Dr. Yael Braudo-Bahat (יעל ברוידא-בהט) is an Israeli peace activist, academic, and the current co-director of Women Wage Peace.

== Career ==
After a bachelor's degree in law and accounting, Braudo-Bahat gained her master's in law, with a thesis on the law around breastfeeding. She gained a PhD in law from Tel Aviv University, specializing in family law, feminism and legal history. Her PhD thesis focused on Israeli women's organizations in Israel's first few decades, and their activity in securing property rights for women.

Braudo-Bahet has been an external lecturer at Tel Aviv University, and deputy editor of the journal Theoretical Inquiries in Law. From 2017 until 2018, Braudo-Bahat was a visiting professor in Israel studies at York University in Canada.

== Activism ==
Braudo-Bahat and fellow peace activist Vivian Silver founded Women Wage Peace together in 2014. The organization has over 50,000 members. Stressing the importance of women in the peace process, the WWP seeks a negotiated political resolution to the Israeli-Palestinian conflict. Since 2021 it has collaborated with a Palestinian sister movement, Women of the Sun. By February 2023, Braudo-Bahat was the organization's co-director. As a member of Women Wage Peace, Braudo-Bahat has criticized government policies that restrict the entrance of Palestinian activists into Israel, and the continued Gaza war.

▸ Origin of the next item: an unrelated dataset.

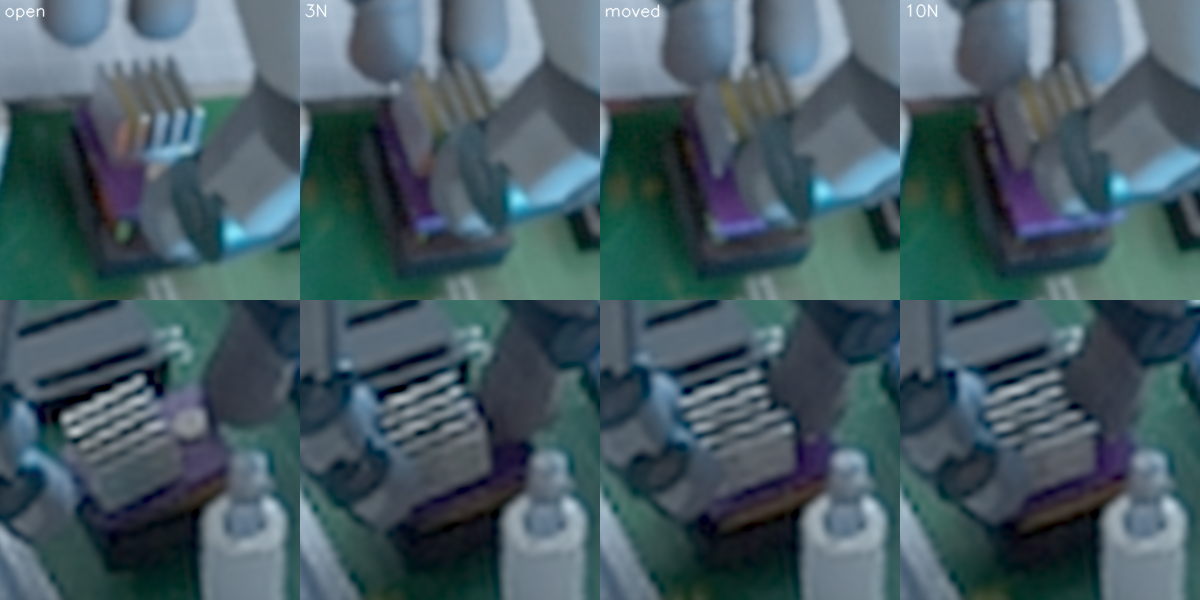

Braudo-Bahat has been interviewed by ABC News, France 24, and NPR's Here & Now about the peace movement's response to the Gaza war.

Silver, cited by Braudo-Bahat as a mentor at Women Wage Peace to whom she owed much, was killed by Hamas in their attack on Israel on 7 October 2023.

== Personal life ==
Braudo-Bahat's father was a veteran of the Yom Kippur War.

== Recognition ==
In November 2023, Braudo-Bahat was named to the BBC's 100 Women list.

== Publications ==

- Braudo-Bahat, Yael (2016). "Towards a Relational Conceptualization of the Right to Personal Autonomy"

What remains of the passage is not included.